It was a festive night. After dinner, we all changed into pajamas. Lucky and I had bought matching fuzzy onesie footie pajamas for each of us, in Scandinavian prints of in red and white with reindeer and snowflakes. We lit the woodstove in the living room and put Burl Ives’ Have a Holly Jolly Christmas on the hi-fi. We strung cranberries and popcorn by the soft glow of the fire, then pulled on snow boots and ran outside under the pale light of the waxing crescent moon and festooned the pine tree with the garlands so that the birds would have a treat, romped in our pajamas in the snow and threw snowballs until we were too chilly. Once inside again, we played a few boisterous rounds of Chutes and Ladders and Candyland, and then finally snuggled up together on the sofa with a giant wooden bowl of buttered popcorn and steaming mugs of hot cocoa to watch The Princess Bride and the 1951 version of A Christmas Carol. At one point, I gave Leroy a manicure, dipping her hands in a paraffin bath, softened her calluses, trimmed her cuticles, and finally painted each fingernail bright blue. As the Spirit of Christmas Present showed Scrooge how “men of goodwill” celebrate Christmas, Lucky gave Leroy a scalp massage, rubbing her scalp with lavender scented coconut oil as she groaned with pleasure and release. As the Spirit of Christmas Yet to Come visited Scrooge, we gave Leroy a green tea facial, steamed her skin with hot towels, applied a creamy green tea mask, let it do its magic, and then tenderly washed it off. 3:00 a.m. found the three of us droopy-eyed, stuffed with popcorn and ice cream, and smelling of lavender and essential oils. The cats snoozed at our feet. We toddled off to bed, climbed between the forest green flannel sheets, each of us with a stuffed velour reindeer tucked under one arm, snuggled up together in a happy puppy pile, and were snoring within seconds.

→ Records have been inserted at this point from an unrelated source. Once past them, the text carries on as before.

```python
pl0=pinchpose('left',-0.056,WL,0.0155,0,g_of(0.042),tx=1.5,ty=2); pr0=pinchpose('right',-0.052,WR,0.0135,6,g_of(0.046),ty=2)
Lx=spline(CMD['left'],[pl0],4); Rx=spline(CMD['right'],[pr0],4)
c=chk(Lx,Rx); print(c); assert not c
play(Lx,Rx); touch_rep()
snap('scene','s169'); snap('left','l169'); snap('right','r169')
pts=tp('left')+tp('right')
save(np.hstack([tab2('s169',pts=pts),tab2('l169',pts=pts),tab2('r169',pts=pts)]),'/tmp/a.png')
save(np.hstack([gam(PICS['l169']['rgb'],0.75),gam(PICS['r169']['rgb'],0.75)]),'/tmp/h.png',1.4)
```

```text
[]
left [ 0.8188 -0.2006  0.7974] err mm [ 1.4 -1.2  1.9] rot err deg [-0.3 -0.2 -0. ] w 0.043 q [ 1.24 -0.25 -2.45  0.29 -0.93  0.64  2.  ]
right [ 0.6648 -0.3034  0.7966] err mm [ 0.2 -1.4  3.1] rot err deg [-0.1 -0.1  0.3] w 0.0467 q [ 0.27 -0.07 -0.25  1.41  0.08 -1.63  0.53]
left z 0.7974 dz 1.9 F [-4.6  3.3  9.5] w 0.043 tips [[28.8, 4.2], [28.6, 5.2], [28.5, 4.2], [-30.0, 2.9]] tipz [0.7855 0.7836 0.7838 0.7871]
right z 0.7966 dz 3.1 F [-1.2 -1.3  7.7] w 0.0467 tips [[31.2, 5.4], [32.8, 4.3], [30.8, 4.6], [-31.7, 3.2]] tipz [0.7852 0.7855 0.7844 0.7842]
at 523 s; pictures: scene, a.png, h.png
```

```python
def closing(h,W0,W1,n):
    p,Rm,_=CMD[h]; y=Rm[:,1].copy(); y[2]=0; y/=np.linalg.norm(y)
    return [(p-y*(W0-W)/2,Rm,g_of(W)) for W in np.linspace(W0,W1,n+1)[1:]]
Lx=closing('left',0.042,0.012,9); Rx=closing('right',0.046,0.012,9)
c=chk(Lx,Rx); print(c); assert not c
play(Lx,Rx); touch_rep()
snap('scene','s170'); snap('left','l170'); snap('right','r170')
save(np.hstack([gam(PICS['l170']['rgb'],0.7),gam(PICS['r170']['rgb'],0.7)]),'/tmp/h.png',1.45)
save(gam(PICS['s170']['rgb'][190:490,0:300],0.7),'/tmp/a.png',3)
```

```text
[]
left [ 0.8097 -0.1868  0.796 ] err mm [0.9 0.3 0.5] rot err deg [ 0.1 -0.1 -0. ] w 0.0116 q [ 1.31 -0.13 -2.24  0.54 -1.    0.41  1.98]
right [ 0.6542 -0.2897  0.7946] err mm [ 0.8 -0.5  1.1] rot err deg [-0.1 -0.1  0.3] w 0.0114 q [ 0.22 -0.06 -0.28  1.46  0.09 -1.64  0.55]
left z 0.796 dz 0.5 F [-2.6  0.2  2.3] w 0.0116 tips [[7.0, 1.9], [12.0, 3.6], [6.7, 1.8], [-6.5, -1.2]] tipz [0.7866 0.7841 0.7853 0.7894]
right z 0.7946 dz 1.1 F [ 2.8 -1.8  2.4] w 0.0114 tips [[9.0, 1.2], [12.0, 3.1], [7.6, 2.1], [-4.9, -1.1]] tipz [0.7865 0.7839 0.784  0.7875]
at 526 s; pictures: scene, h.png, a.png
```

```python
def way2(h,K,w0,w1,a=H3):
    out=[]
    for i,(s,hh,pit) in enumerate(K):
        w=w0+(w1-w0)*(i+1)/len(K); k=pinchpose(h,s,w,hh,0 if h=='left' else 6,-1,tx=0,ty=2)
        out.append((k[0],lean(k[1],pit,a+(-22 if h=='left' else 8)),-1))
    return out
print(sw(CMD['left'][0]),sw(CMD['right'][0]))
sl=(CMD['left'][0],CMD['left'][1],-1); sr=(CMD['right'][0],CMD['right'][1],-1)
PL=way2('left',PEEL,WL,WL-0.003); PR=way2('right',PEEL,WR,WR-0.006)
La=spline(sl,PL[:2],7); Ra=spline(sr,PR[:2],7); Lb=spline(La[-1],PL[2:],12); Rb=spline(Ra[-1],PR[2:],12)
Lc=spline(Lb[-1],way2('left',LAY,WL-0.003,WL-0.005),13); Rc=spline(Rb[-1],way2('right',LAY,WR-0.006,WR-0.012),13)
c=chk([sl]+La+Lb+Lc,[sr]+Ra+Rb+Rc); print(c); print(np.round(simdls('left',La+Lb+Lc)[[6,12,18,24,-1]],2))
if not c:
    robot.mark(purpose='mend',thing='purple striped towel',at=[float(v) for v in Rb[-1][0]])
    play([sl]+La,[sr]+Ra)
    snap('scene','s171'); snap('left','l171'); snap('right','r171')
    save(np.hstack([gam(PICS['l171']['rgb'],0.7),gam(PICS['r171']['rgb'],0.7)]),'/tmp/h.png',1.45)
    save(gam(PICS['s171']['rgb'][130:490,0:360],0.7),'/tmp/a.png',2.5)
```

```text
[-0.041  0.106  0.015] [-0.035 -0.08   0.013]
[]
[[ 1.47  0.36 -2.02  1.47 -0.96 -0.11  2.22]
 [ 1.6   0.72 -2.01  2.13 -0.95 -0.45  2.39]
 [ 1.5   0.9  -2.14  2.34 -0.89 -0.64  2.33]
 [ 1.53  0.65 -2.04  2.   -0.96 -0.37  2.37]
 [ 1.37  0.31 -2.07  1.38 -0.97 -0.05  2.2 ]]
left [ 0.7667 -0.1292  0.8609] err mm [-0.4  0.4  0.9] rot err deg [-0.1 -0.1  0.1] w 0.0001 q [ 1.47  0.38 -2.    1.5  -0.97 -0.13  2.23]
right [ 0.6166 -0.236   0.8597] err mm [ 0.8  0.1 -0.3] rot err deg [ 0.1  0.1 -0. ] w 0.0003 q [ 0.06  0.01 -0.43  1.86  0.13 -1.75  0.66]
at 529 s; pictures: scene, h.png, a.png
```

The next morning was magical. We could see the birds clustered around the pine tree with the popcorn and cranberry garlands, chirping excitedly to one another as they devoured their holiday breakfast. Lucky insisted upon serving breakfast while wearing antlers, and when she caught Leroy looking at them longingly, found another pair and crowned Leroy too. As a result, the Equestris Dignitas ad Solstitium Donum medallion on its lavender ribbon was bestowed upon a giggling, dread-locked reindeer in a flannel onesie that year. It seemed impossible that we could eat another meal after last night’s feast, but we managed. Over breakfast, we raised our red coffee mugs high and toasted, “To each and every year’s Solstice Gift! Long may we all reign!”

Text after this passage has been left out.